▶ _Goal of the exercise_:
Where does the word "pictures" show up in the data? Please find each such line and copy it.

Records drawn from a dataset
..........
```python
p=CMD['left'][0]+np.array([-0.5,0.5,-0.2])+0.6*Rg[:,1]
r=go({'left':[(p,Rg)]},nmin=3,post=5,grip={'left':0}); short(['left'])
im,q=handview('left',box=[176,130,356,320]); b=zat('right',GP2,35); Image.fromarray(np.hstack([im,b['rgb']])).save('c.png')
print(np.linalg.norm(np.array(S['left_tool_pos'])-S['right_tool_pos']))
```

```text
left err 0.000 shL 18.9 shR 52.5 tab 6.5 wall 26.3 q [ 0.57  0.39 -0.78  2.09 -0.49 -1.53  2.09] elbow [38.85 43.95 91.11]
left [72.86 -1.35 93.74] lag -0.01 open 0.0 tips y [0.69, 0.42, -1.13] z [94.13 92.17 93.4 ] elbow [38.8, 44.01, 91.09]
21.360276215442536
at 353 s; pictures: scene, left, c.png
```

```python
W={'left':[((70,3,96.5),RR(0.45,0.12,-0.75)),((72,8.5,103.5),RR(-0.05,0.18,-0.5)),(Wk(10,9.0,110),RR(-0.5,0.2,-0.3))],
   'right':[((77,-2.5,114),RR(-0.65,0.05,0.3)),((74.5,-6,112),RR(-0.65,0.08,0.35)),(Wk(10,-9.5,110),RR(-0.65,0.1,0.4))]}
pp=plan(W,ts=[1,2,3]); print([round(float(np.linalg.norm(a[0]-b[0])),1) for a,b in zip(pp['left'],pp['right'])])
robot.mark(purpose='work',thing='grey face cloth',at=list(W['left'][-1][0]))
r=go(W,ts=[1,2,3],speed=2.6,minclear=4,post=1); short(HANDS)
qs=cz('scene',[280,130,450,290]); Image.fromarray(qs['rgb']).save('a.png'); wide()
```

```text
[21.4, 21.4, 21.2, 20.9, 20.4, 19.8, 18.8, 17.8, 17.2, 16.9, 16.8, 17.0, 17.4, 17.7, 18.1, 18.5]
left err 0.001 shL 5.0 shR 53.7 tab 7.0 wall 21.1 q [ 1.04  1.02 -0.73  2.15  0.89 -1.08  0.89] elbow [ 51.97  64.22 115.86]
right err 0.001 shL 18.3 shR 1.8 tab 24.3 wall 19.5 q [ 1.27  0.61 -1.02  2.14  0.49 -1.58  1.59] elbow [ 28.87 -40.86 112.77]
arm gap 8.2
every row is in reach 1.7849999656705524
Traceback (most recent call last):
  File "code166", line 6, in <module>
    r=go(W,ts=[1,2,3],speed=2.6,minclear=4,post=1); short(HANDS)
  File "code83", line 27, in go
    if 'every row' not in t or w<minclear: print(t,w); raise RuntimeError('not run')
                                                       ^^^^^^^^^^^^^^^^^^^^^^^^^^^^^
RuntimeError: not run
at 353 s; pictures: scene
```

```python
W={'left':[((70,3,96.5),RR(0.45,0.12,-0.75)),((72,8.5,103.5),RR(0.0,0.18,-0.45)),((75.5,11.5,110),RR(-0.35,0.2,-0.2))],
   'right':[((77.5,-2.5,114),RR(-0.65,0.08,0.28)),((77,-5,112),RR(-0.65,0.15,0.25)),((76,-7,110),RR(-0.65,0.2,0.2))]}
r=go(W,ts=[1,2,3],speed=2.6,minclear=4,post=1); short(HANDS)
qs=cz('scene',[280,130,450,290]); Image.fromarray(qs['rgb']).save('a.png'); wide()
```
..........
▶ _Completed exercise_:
at 353 s; pictures: scene, left, c.png
at 353 s; pictures: scene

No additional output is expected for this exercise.